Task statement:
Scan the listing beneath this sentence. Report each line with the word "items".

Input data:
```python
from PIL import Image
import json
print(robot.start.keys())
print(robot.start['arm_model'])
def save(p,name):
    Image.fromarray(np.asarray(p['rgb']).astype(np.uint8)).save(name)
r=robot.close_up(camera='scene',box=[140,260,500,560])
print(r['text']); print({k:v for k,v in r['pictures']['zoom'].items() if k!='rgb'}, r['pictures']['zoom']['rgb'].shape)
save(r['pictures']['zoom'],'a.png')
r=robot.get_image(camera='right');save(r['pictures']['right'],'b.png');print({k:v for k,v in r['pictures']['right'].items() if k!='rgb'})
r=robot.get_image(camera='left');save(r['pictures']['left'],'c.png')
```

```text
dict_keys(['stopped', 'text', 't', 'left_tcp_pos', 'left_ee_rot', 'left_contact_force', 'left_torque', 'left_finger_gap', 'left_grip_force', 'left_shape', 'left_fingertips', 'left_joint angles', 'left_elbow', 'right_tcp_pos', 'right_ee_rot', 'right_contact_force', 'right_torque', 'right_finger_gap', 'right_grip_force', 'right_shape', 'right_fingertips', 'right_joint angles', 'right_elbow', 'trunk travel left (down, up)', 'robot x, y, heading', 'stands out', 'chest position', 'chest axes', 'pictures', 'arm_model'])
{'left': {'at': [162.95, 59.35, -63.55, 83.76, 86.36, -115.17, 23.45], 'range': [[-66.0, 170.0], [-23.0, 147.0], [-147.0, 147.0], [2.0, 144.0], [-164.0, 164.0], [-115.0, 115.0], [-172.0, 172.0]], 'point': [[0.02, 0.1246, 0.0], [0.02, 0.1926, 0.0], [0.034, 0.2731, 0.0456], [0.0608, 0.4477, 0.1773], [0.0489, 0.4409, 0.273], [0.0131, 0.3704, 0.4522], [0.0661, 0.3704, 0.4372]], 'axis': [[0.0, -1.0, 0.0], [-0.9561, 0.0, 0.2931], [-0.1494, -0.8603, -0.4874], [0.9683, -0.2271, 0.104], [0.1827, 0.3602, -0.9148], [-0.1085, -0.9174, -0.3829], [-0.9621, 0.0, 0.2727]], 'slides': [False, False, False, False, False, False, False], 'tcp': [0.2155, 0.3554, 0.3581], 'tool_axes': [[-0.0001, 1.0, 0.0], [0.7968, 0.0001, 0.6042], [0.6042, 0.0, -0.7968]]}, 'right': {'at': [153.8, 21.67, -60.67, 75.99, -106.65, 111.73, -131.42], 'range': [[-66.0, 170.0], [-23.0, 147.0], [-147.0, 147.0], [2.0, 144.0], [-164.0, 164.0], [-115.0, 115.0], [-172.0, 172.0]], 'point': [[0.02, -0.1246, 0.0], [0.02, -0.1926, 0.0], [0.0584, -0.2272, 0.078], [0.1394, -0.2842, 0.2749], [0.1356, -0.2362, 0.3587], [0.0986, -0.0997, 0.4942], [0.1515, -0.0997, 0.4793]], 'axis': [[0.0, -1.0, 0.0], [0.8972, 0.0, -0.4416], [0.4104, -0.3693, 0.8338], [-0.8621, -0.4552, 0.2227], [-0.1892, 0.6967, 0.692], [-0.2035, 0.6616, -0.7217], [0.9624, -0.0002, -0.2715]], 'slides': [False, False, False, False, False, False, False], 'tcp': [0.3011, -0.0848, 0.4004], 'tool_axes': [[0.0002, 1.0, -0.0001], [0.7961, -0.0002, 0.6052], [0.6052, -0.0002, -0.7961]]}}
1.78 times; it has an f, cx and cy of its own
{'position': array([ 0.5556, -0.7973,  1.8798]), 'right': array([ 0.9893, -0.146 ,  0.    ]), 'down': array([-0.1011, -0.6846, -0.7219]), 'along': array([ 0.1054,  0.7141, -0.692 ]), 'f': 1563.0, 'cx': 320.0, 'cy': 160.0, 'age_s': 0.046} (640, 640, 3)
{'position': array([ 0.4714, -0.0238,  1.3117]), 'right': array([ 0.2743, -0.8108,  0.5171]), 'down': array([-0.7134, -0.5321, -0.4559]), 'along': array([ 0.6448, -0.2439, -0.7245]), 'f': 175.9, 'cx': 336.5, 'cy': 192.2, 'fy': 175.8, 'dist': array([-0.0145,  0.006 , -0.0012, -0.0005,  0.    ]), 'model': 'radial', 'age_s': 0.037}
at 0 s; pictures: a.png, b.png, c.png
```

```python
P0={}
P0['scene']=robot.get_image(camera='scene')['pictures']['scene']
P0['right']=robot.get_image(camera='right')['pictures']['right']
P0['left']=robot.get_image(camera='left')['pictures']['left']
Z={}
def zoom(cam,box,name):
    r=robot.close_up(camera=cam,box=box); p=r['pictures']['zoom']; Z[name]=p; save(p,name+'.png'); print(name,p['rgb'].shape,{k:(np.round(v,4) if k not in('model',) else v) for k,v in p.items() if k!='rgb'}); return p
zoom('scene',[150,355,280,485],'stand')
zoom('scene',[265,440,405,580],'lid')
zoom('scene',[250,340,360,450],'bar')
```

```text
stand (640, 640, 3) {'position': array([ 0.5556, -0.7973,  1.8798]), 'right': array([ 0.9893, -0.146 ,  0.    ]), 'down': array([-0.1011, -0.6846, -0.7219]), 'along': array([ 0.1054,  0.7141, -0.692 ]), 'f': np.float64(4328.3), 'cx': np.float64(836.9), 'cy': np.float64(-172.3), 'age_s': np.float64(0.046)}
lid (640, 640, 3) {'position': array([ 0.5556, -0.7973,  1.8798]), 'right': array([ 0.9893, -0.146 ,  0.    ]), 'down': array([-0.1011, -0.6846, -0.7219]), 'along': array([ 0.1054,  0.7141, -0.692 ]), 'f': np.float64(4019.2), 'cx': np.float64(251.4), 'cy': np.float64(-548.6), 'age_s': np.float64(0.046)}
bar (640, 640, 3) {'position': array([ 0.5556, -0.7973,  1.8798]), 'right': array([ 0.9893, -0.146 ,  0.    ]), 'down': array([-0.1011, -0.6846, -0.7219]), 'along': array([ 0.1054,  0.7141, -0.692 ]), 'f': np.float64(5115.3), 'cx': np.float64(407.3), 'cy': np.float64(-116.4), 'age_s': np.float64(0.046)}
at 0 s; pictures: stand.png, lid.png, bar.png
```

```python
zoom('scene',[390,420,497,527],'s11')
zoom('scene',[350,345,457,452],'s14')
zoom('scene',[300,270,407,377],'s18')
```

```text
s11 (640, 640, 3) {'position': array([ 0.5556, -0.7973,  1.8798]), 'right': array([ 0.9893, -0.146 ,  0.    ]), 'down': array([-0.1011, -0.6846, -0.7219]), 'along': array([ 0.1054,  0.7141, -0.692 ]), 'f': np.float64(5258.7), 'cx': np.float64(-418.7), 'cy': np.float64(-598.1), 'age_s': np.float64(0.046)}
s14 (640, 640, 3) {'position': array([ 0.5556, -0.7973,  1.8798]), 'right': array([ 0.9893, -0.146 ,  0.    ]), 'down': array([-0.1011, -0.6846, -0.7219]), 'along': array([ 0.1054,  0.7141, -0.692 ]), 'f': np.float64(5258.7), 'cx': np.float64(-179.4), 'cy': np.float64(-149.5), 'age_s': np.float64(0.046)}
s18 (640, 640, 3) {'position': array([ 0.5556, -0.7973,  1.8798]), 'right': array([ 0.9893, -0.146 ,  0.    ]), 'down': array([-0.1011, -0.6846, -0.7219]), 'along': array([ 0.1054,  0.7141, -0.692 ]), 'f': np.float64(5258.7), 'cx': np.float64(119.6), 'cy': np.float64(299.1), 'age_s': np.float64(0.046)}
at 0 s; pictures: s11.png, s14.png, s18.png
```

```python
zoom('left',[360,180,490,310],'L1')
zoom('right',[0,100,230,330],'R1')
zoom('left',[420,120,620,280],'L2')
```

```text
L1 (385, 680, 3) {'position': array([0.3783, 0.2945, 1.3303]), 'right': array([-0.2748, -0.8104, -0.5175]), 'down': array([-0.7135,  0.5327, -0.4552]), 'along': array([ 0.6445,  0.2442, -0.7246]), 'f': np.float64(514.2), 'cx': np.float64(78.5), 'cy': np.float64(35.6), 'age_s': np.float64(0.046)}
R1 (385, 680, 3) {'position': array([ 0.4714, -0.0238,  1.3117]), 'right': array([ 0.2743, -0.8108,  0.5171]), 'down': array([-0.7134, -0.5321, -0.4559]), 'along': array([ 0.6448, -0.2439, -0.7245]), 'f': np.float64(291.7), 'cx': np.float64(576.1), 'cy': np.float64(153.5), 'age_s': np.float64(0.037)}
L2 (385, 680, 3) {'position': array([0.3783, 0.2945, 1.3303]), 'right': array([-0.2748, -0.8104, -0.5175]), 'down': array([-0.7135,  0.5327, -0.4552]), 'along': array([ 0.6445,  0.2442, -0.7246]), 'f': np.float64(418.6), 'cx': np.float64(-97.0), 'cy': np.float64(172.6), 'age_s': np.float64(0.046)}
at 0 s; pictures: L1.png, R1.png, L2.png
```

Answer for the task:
print(r['text']); print({k:v for k,v in r['pictures']['zoom'].items() if k!='rgb'}, r['pictures']['zoom']['rgb'].shape)
r=robot.get_image(camera='right');save(r['pictures']['right'],'b.png');print({k:v for k,v in r['pictures']['right'].items() if k!='rgb'})
    r=robot.close_up(camera=cam,box=box); p=r['pictures']['zoom']; Z[name]=p; save(p,name+'.png'); print(name,p['rgb'].shape,{k:(np.round(v,4) if k not in('model',) else v) for k,v in p.items() if k!='rgb'}); return p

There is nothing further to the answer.